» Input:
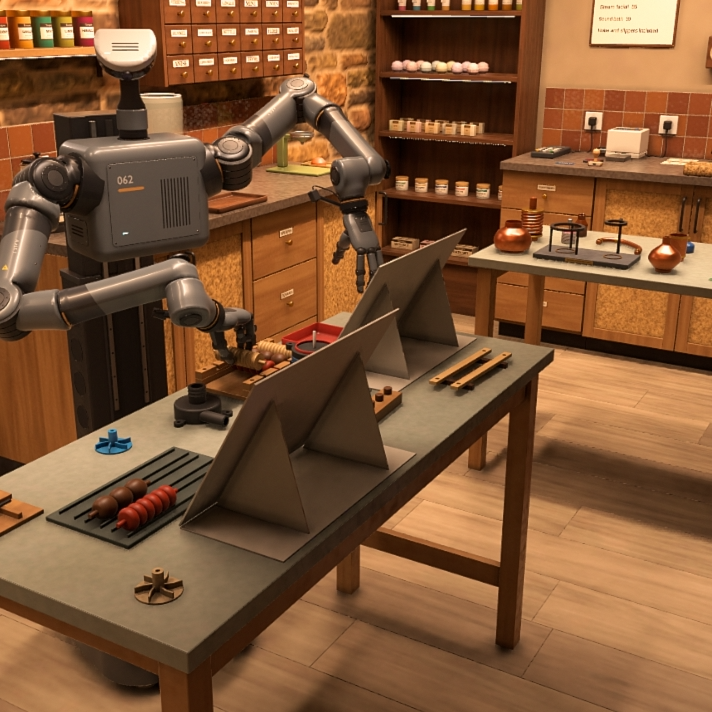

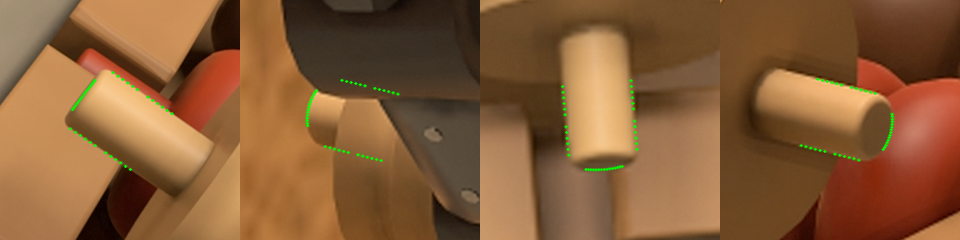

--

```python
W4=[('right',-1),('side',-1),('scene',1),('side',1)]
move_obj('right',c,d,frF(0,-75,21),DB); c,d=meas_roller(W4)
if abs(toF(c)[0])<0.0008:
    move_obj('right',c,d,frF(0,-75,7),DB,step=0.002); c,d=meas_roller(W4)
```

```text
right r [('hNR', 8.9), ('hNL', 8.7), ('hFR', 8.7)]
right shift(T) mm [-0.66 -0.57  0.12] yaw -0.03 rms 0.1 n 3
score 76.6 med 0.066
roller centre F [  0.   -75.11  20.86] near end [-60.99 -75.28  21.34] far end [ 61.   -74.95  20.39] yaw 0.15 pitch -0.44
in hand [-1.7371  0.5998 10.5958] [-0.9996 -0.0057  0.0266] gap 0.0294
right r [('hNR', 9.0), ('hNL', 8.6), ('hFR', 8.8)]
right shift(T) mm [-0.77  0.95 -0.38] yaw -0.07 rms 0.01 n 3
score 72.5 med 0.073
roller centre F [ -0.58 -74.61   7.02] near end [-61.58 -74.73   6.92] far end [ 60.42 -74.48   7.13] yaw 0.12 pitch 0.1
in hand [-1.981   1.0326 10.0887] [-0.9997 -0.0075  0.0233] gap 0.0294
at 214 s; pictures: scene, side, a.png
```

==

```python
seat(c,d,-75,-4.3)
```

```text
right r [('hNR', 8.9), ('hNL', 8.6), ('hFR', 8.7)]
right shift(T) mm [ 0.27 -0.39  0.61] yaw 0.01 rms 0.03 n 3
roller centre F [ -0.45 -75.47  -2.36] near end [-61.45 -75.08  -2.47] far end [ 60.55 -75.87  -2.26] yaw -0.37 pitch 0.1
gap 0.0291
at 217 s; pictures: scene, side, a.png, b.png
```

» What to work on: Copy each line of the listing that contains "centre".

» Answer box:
roller centre F [  0.   -75.11  20.86] near end [-60.99 -75.28  21.34] far end [ 61.   -74.95  20.39] yaw 0.15 pitch -0.44
roller centre F [ -0.58 -74.61   7.02] near end [-61.58 -74.73   6.92] far end [ 60.42 -74.48   7.13] yaw 0.12 pitch 0.1
roller centre F [ -0.45 -75.47  -2.36] near end [-61.45 -75.08  -2.47] far end [ 60.55 -75.87  -2.26] yaw -0.37 pitch 0.1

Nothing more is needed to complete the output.